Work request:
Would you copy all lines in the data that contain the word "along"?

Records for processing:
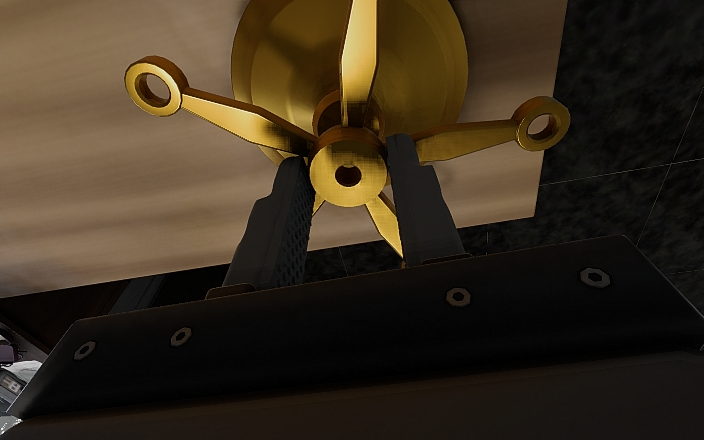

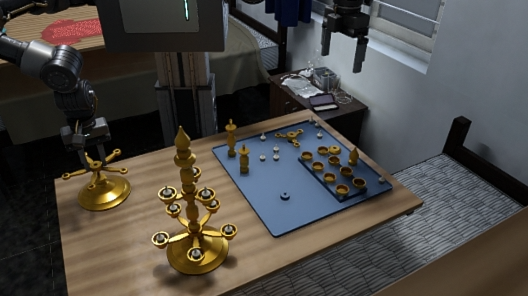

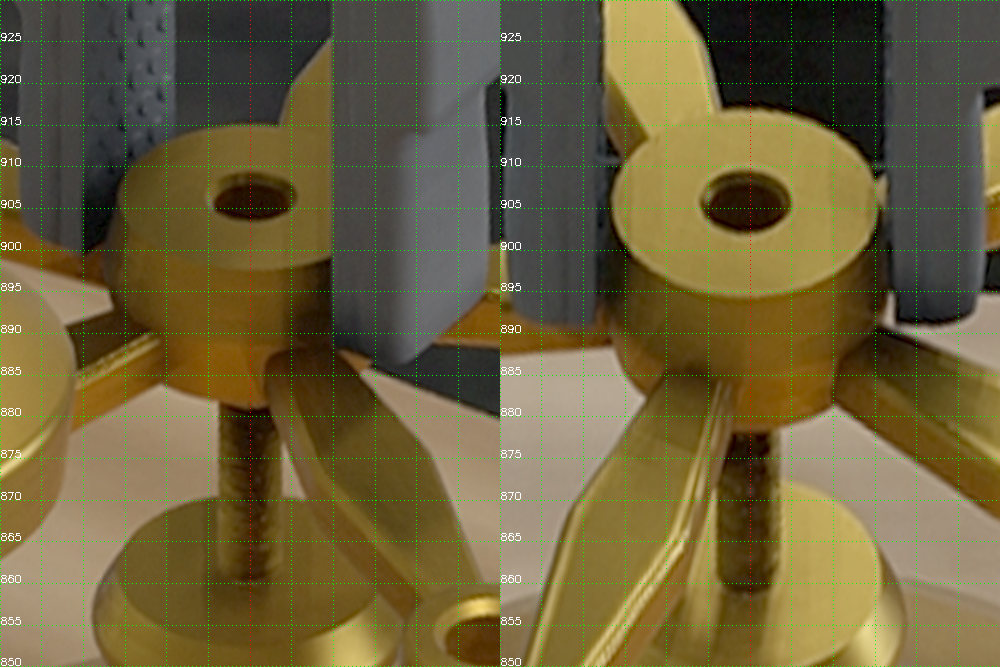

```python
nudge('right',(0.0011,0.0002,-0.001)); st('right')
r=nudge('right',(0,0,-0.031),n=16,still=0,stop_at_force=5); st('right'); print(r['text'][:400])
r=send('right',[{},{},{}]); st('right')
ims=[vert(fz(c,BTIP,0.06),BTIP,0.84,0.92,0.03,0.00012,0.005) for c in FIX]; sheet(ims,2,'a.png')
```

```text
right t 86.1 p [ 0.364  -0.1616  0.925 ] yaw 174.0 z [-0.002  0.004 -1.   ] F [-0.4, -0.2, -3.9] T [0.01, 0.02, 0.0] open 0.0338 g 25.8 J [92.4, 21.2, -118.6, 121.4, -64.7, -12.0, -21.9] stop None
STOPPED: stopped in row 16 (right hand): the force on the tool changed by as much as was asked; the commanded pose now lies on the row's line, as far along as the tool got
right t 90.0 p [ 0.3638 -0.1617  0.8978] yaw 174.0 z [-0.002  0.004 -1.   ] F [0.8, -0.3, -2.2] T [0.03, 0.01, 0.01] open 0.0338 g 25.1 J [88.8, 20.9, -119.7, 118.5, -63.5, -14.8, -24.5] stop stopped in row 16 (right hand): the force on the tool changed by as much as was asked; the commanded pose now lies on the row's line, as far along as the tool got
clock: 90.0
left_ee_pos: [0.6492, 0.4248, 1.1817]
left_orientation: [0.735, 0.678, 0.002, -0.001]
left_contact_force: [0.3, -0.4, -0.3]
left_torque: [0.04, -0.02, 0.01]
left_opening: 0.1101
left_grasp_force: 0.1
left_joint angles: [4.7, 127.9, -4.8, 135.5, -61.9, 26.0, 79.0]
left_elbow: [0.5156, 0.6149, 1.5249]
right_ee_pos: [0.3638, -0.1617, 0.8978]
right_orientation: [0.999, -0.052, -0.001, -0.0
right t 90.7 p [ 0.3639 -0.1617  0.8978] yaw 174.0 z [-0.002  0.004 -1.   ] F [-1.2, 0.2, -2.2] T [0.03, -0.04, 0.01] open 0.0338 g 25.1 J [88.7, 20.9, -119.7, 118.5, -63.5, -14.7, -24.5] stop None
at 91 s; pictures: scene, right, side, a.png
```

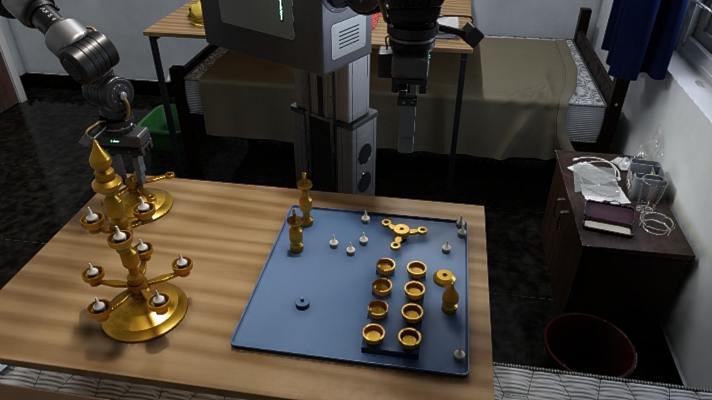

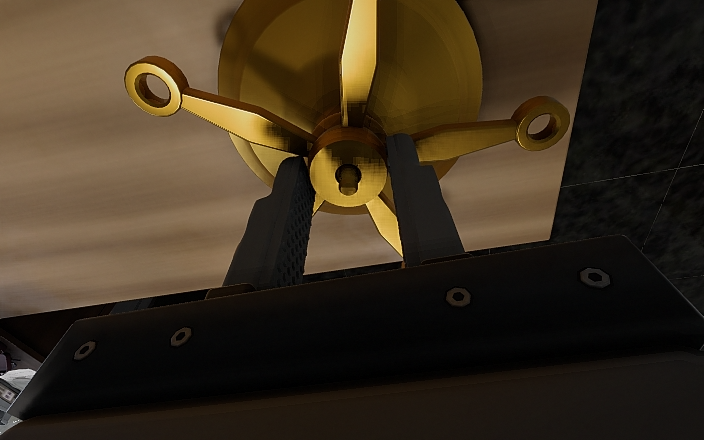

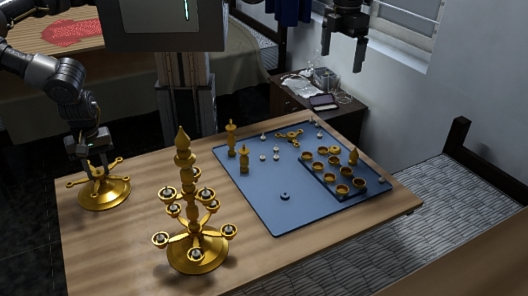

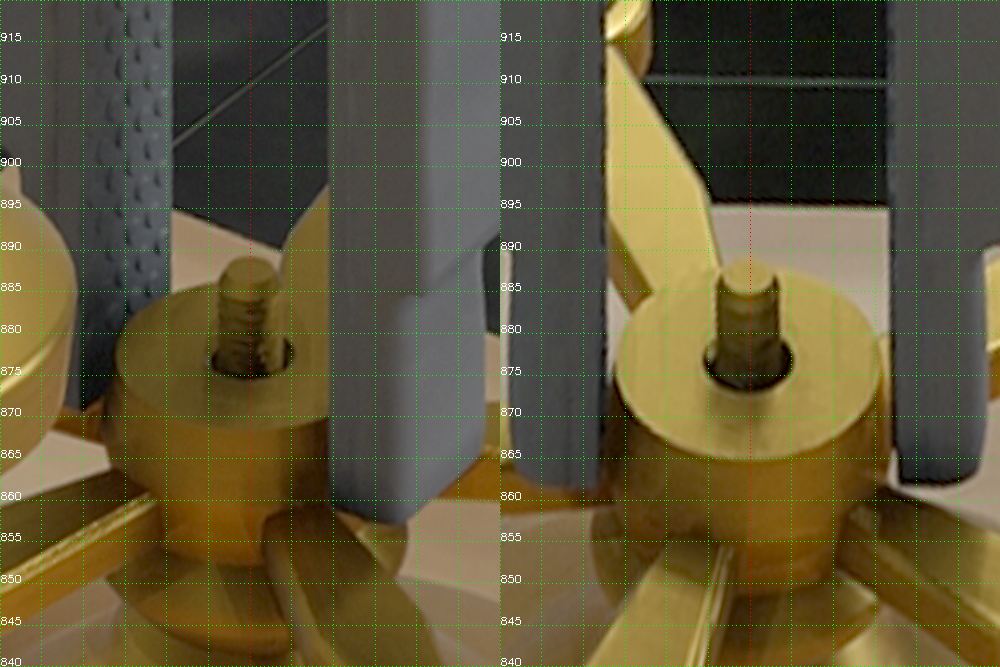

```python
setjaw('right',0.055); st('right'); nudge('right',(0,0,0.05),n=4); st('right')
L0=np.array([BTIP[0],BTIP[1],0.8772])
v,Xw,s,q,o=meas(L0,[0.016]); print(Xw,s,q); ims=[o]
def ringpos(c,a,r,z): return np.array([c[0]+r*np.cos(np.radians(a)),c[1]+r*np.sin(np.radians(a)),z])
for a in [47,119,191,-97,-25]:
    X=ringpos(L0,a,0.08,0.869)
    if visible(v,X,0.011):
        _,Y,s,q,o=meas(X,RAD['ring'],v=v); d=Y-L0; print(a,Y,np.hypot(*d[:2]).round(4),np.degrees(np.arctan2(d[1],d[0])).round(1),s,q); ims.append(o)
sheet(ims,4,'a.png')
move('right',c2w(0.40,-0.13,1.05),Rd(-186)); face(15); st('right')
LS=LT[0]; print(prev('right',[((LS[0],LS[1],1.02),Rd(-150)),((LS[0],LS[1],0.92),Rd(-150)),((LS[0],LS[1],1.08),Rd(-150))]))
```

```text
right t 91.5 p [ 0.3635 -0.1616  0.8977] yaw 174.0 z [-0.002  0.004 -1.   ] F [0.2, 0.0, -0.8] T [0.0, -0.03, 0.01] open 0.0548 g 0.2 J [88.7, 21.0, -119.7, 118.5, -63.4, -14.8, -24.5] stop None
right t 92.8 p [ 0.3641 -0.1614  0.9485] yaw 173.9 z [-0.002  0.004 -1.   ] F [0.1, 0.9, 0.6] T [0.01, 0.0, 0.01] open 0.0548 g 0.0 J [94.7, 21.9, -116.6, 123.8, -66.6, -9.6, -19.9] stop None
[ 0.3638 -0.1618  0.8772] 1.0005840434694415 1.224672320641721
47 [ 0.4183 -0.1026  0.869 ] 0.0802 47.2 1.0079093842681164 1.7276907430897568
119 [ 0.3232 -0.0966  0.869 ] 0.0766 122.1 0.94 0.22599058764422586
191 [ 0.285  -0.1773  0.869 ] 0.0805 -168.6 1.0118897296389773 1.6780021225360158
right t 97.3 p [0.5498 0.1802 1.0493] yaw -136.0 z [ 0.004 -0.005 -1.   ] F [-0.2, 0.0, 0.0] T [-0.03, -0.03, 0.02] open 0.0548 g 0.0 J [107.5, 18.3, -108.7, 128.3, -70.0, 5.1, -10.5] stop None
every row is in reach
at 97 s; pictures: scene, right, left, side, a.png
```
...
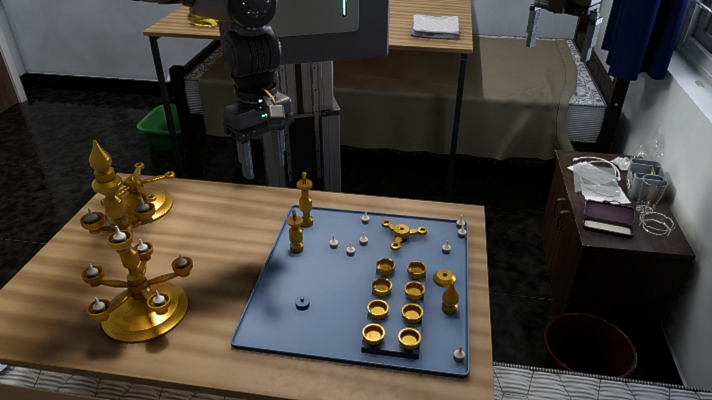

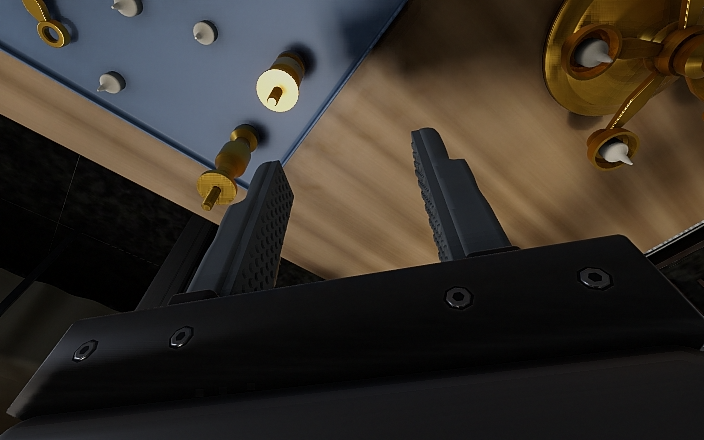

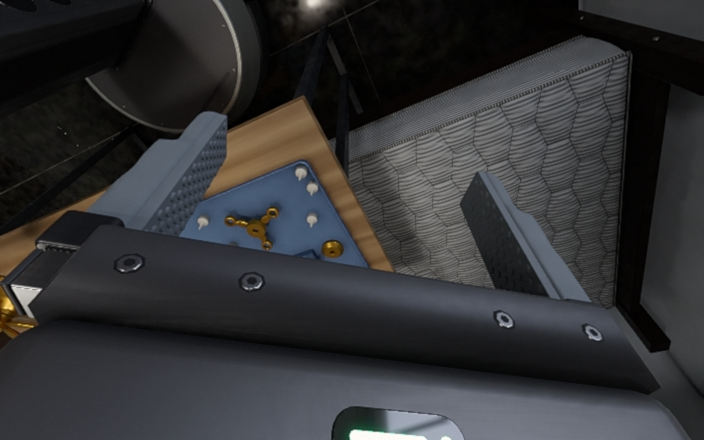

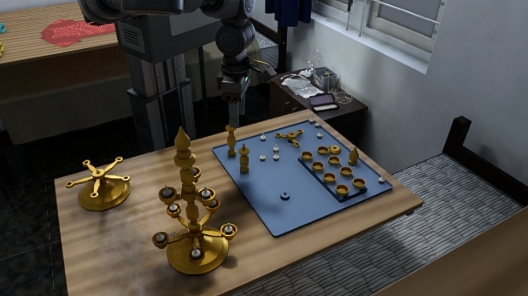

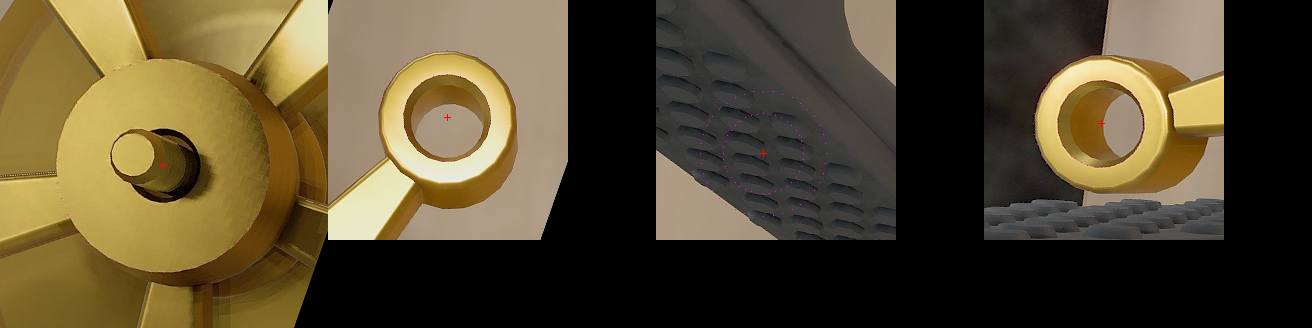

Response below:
STOPPED: stopped in row 16 (right hand): the force on the tool changed by as much as was asked; the commanded pose now lies on the row's line, as far along as the tool got
right t 90.0 p [ 0.3638 -0.1617  0.8978] yaw 174.0 z [-0.002  0.004 -1.   ] F [0.8, -0.3, -2.2] T [0.03, 0.01, 0.01] open 0.0338 g 25.1 J [88.8, 20.9, -119.7, 118.5, -63.5, -14.8, -24.5] stop stopped in row 16 (right hand): the force on the tool changed by as much as was asked; the commanded pose now lies on the row's line, as far along as the tool got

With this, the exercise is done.